One of the most known and visited markets in Tel Aviv is the Carmel Market, which was established in 1920. The market is located right in the center of the city, close to the sea, Alenby street and Nachlat Binyamin. The market is filled with grocery stalls piled high with fresh fruits and vegetables, bakeries, butcheries, deli shops, artisan cheese, candy, herbs and spices, as well as cheap clothing items and various knick knacks.
In the recent year it has been undergoing some changes and many small bars, food stands, small restaurants and artisan food boutiques have started to flood the area. This has truly turned the place into a foodie heaven. There are so many great and unique places to grab a drink and sample many dishes, just to mention a few – The Bun, Habasta, Beer Bazaar and Hashomer 1.

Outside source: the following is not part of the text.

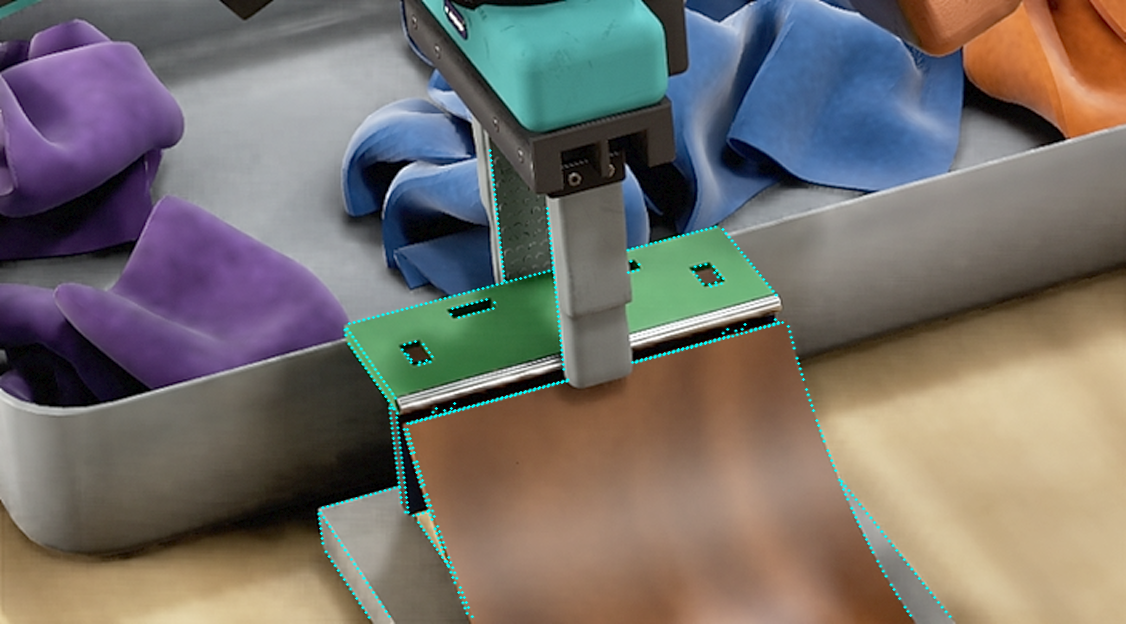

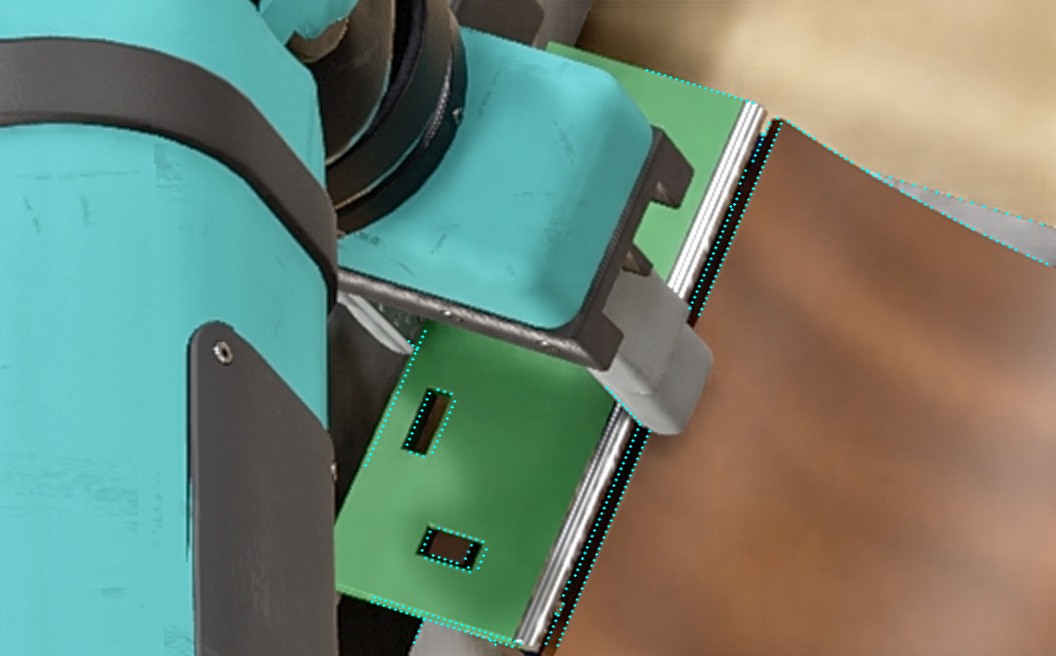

This visit we decided to sample some of the most hyped authentic food stands in the market. The first place we visited was Bunny Chow, which offers a South African street food dish with a twist. The original version consists of hollowed out loaf of bread filled with curry. Here it is made with Challah bread, which basically serves as a bowl. The place is beautifully designed and is visually attractive, which contribute to the overall experience. I especially liked the zebra head and the special tables made from loading crates.
Bunny Chow offer 3 types of curry: Meat, Chicken and Vegetarian. The meat and chicken options both cost 34₪ ($9) and the vegetarian is 27₪ ($7). Since the meat curry is the spiciest, we went for the chicken curry. The chicken is made by first soaking it in a marinade of soy, turmeric, ginger, pepper, chili, garlic. After which it is cooked with many spices like curry leaves, clove and more. Lastly it is topped with almonds, coriander and yogurt. And oh my, was that tasty! The chicken curry so juicy and tender, the sweet and soft Challah bread – a truly magnificent dish I’m ready to eat every day. The amount of chicken curry is generous and the portion is quite big so even tough we both shared it, we felt pretty stuffed. As apposed to many other dishes served in bread or pita, this one was on the less messier side.

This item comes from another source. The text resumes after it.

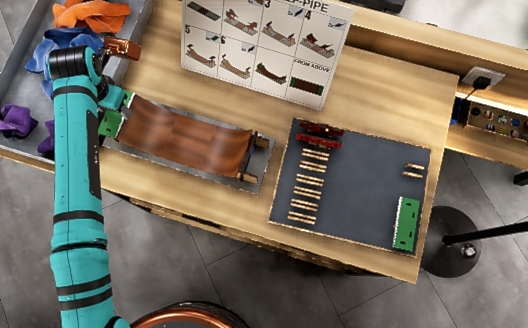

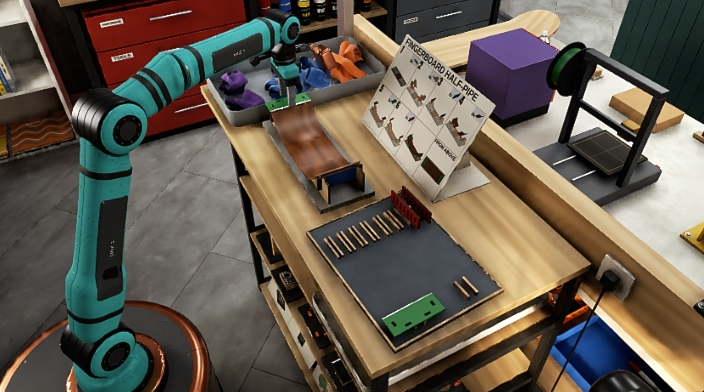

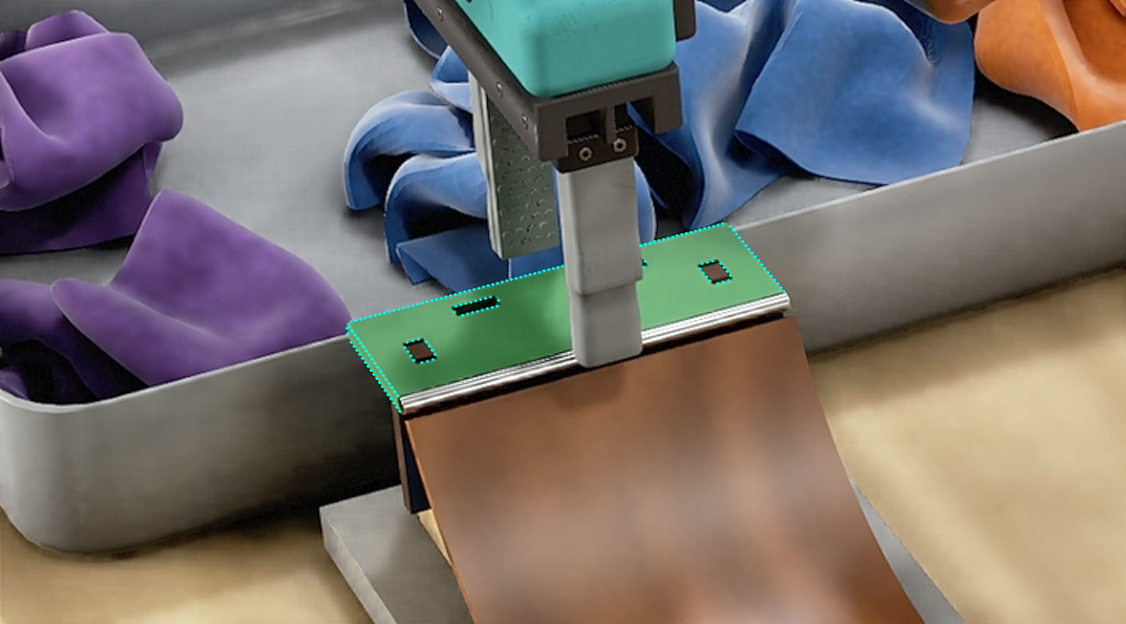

We washed down this gigantic Challah bread with a South African cider called Savanna Dry (15₪\$4 . It wasn’t very sweet but was too dry for me and the apple taste was also very lacking. It had the kick of a very dry white wine, but without the body to go along with it. Then again – perhaps we’re just not cider people.
Overall, a great way to open our day at Camel Market, and a place I’ll surely visit again.
Not far from there you can find Arepa’s – a Venezuelan food stand serving mostly Arepa dishes. Arepa is a flat-bread made of ground corn dough stuffed with savory fillings. Looks like a pita bread, but is much softer, denser and sweeter. In their menu you can find dishes like C4 – Reina (chicken and avocado salad with red onion), beef and cheese, Light – black beans, tomato and basil and C3 – Reina, beef and black beans. Beside the Arepa they also serve Cachapa which are Venezuelan pancakes, cheese balls and empanadas.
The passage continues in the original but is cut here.